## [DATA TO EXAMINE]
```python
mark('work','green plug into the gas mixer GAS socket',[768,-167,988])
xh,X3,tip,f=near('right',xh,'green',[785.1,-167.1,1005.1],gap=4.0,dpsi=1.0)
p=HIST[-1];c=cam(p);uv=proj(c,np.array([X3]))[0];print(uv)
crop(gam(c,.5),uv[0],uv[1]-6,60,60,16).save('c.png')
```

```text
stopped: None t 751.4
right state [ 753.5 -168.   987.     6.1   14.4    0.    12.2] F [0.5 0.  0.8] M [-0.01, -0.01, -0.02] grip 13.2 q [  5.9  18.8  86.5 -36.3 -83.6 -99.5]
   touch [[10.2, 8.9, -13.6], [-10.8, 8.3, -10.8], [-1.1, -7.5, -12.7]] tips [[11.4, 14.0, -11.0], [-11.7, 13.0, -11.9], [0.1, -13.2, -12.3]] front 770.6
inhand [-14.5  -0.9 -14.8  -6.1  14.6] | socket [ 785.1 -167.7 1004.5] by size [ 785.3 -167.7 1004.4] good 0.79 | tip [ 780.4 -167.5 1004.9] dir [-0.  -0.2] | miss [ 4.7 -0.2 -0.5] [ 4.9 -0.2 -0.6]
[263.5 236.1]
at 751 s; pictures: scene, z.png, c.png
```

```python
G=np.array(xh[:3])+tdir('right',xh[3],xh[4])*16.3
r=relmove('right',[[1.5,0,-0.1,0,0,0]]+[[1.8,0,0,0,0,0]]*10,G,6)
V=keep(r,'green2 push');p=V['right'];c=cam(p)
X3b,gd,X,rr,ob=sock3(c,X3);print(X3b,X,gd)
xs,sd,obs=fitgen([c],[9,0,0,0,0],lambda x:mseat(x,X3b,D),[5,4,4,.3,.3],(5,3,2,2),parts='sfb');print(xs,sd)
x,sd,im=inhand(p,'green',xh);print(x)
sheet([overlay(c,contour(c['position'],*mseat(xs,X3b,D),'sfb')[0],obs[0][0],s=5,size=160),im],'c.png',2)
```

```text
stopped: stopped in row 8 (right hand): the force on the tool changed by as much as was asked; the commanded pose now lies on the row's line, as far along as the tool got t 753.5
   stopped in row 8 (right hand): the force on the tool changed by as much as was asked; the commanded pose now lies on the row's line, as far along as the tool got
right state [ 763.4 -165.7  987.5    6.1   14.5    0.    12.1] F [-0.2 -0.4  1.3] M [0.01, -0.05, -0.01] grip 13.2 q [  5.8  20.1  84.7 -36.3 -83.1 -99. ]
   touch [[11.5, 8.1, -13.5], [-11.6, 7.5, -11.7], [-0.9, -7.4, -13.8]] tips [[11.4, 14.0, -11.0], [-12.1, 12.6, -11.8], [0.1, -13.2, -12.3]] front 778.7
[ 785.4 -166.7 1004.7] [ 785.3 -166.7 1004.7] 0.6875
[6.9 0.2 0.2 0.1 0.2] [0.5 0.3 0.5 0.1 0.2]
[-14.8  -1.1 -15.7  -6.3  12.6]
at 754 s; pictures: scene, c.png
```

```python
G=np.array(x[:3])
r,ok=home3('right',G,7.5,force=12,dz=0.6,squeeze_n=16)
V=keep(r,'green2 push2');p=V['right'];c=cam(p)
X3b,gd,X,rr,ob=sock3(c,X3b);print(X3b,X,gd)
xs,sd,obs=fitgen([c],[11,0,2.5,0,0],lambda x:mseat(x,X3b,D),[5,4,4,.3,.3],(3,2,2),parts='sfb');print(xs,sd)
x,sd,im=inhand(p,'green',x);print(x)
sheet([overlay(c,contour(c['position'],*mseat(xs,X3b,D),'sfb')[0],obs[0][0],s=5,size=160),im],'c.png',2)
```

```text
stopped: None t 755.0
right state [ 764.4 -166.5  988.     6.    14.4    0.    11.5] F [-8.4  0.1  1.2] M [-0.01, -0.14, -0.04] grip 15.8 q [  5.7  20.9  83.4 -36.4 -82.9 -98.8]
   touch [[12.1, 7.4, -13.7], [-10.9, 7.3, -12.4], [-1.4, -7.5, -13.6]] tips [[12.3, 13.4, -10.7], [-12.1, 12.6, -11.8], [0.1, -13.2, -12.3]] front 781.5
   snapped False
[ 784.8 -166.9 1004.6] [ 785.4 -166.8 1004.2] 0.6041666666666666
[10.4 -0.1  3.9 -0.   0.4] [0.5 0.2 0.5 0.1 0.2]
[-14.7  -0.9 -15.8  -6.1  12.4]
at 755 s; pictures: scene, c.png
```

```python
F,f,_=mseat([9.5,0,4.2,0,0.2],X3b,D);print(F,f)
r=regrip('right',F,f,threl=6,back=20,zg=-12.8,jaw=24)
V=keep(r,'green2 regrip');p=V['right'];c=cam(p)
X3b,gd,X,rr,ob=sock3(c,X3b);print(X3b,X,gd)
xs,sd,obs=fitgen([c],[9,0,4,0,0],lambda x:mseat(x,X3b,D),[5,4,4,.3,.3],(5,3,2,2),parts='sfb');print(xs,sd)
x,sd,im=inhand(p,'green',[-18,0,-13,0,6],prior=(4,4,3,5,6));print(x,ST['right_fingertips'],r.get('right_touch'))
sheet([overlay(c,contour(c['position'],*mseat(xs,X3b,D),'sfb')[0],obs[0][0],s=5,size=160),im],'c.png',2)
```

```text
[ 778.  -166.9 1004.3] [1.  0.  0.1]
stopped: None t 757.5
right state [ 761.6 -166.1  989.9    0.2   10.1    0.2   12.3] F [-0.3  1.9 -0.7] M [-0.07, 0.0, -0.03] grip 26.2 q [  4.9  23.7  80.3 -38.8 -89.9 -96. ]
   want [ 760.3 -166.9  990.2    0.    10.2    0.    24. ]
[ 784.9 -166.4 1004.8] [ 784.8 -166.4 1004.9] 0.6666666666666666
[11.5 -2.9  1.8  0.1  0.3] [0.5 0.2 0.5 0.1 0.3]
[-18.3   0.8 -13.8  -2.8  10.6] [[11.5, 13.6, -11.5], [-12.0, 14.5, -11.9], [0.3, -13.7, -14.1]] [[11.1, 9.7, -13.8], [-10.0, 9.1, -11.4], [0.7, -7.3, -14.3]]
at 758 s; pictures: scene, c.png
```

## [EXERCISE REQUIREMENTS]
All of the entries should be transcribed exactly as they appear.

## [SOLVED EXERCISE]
```python
mark('work','green plug into the gas mixer GAS socket',[768,-167,988])
xh,X3,tip,f=near('right',xh,'green',[785.1,-167.1,1005.1],gap=4.0,dpsi=1.0)
p=HIST[-1];c=cam(p);uv=proj(c,np.array([X3]))[0];print(uv)
crop(gam(c,.5),uv[0],uv[1]-6,60,60,16).save('c.png')
```

```text
stopped: None t 751.4
right state [ 753.5 -168.   987.     6.1   14.4    0.    12.2] F [0.5 0.  0.8] M [-0.01, -0.01, -0.02] grip 13.2 q [  5.9  18.8  86.5 -36.3 -83.6 -99.5]
   touch [[10.2, 8.9, -13.6], [-10.8, 8.3, -10.8], [-1.1, -7.5, -12.7]] tips [[11.4, 14.0, -11.0], [-11.7, 13.0, -11.9], [0.1, -13.2, -12.3]] front 770.6
inhand [-14.5  -0.9 -14.8  -6.1  14.6] | socket [ 785.1 -167.7 1004.5] by size [ 785.3 -167.7 1004.4] good 0.79 | tip [ 780.4 -167.5 1004.9] dir [-0.  -0.2] | miss [ 4.7 -0.2 -0.5] [ 4.9 -0.2 -0.6]
[263.5 236.1]
at 751 s; pictures: scene, z.png, c.png
```

```python
G=np.array(xh[:3])+tdir('right',xh[3],xh[4])*16.3
r=relmove('right',[[1.5,0,-0.1,0,0,0]]+[[1.8,0,0,0,0,0]]*10,G,6)
V=keep(r,'green2 push');p=V['right'];c=cam(p)
X3b,gd,X,rr,ob=sock3(c,X3);print(X3b,X,gd)
xs,sd,obs=fitgen([c],[9,0,0,0,0],lambda x:mseat(x,X3b,D),[5,4,4,.3,.3],(5,3,2,2),parts='sfb');print(xs,sd)
x,sd,im=inhand(p,'green',xh);print(x)
sheet([overlay(c,contour(c['position'],*mseat(xs,X3b,D),'sfb')[0],obs[0][0],s=5,size=160),im],'c.png',2)
```

```text
stopped: stopped in row 8 (right hand): the force on the tool changed by as much as was asked; the commanded pose now lies on the row's line, as far along as the tool got t 753.5
   stopped in row 8 (right hand): the force on the tool changed by as much as was asked; the commanded pose now lies on the row's line, as far along as the tool got
right state [ 763.4 -165.7  987.5    6.1   14.5    0.    12.1] F [-0.2 -0.4  1.3] M [0.01, -0.05, -0.01] grip 13.2 q [  5.8  20.1  84.7 -36.3 -83.1 -99. ]
   touch [[11.5, 8.1, -13.5], [-11.6, 7.5, -11.7], [-0.9, -7.4, -13.8]] tips [[11.4, 14.0, -11.0], [-12.1, 12.6, -11.8], [0.1, -13.2, -12.3]] front 778.7
[ 785.4 -166.7 1004.7] [ 785.3 -166.7 1004.7] 0.6875
[6.9 0.2 0.2 0.1 0.2] [0.5 0.3 0.5 0.1 0.2]
[-14.8  -1.1 -15.7  -6.3  12.6]
at 754 s; pictures: scene, c.png
```

```python
G=np.array(x[:3])
r,ok=home3('right',G,7.5,force=12,dz=0.6,squeeze_n=16)
V=keep(r,'green2 push2');p=V['right'];c=cam(p)
X3b,gd,X,rr,ob=sock3(c,X3b);print(X3b,X,gd)
xs,sd,obs=fitgen([c],[11,0,2.5,0,0],lambda x:mseat(x,X3b,D),[5,4,4,.3,.3],(3,2,2),parts='sfb');print(xs,sd)
x,sd,im=inhand(p,'green',x);print(x)
sheet([overlay(c,contour(c['position'],*mseat(xs,X3b,D),'sfb')[0],obs[0][0],s=5,size=160),im],'c.png',2)
```

```text
stopped: None t 755.0
right state [ 764.4 -166.5  988.     6.    14.4    0.    11.5] F [-8.4  0.1  1.2] M [-0.01, -0.14, -0.04] grip 15.8 q [  5.7  20.9  83.4 -36.4 -82.9 -98.8]
   touch [[12.1, 7.4, -13.7], [-10.9, 7.3, -12.4], [-1.4, -7.5, -13.6]] tips [[12.3, 13.4, -10.7], [-12.1, 12.6, -11.8], [0.1, -13.2, -12.3]] front 781.5
   snapped False
[ 784.8 -166.9 1004.6] [ 785.4 -166.8 1004.2] 0.6041666666666666
[10.4 -0.1  3.9 -0.   0.4] [0.5 0.2 0.5 0.1 0.2]
[-14.7  -0.9 -15.8  -6.1  12.4]
at 755 s; pictures: scene, c.png
```

```python
F,f,_=mseat([9.5,0,4.2,0,0.2],X3b,D);print(F,f)
r=regrip('right',F,f,threl=6,back=20,zg=-12.8,jaw=24)
V=keep(r,'green2 regrip');p=V['right'];c=cam(p)
X3b,gd,X,rr,ob=sock3(c,X3b);print(X3b,X,gd)
xs,sd,obs=fitgen([c],[9,0,4,0,0],lambda x:mseat(x,X3b,D),[5,4,4,.3,.3],(5,3,2,2),parts='sfb');print(xs,sd)
x,sd,im=inhand(p,'green',[-18,0,-13,0,6],prior=(4,4,3,5,6));print(x,ST['right_fingertips'],r.get('right_touch'))
sheet([overlay(c,contour(c['position'],*mseat(xs,X3b,D),'sfb')[0],obs[0][0],s=5,size=160),im],'c.png',2)
```

```text
[ 778.  -166.9 1004.3] [1.  0.  0.1]
stopped: None t 757.5
right state [ 761.6 -166.1  989.9    0.2   10.1    0.2   12.3] F [-0.3  1.9 -0.7] M [-0.07, 0.0, -0.03] grip 26.2 q [  4.9  23.7  80.3 -38.8 -89.9 -96. ]
   want [ 760.3 -166.9  990.2    0.    10.2    0.    24. ]
[ 784.9 -166.4 1004.8] [ 784.8 -166.4 1004.9] 0.6666666666666666
[11.5 -2.9  1.8  0.1  0.3] [0.5 0.2 0.5 0.1 0.3]
[-18.3   0.8 -13.8  -2.8  10.6] [[11.5, 13.6, -11.5], [-12.0, 14.5, -11.9], [0.3, -13.7, -14.1]] [[11.1, 9.7, -13.8], [-10.0, 9.1, -11.4], [0.7, -7.3, -14.3]]
at 758 s; pictures: scene, c.png
```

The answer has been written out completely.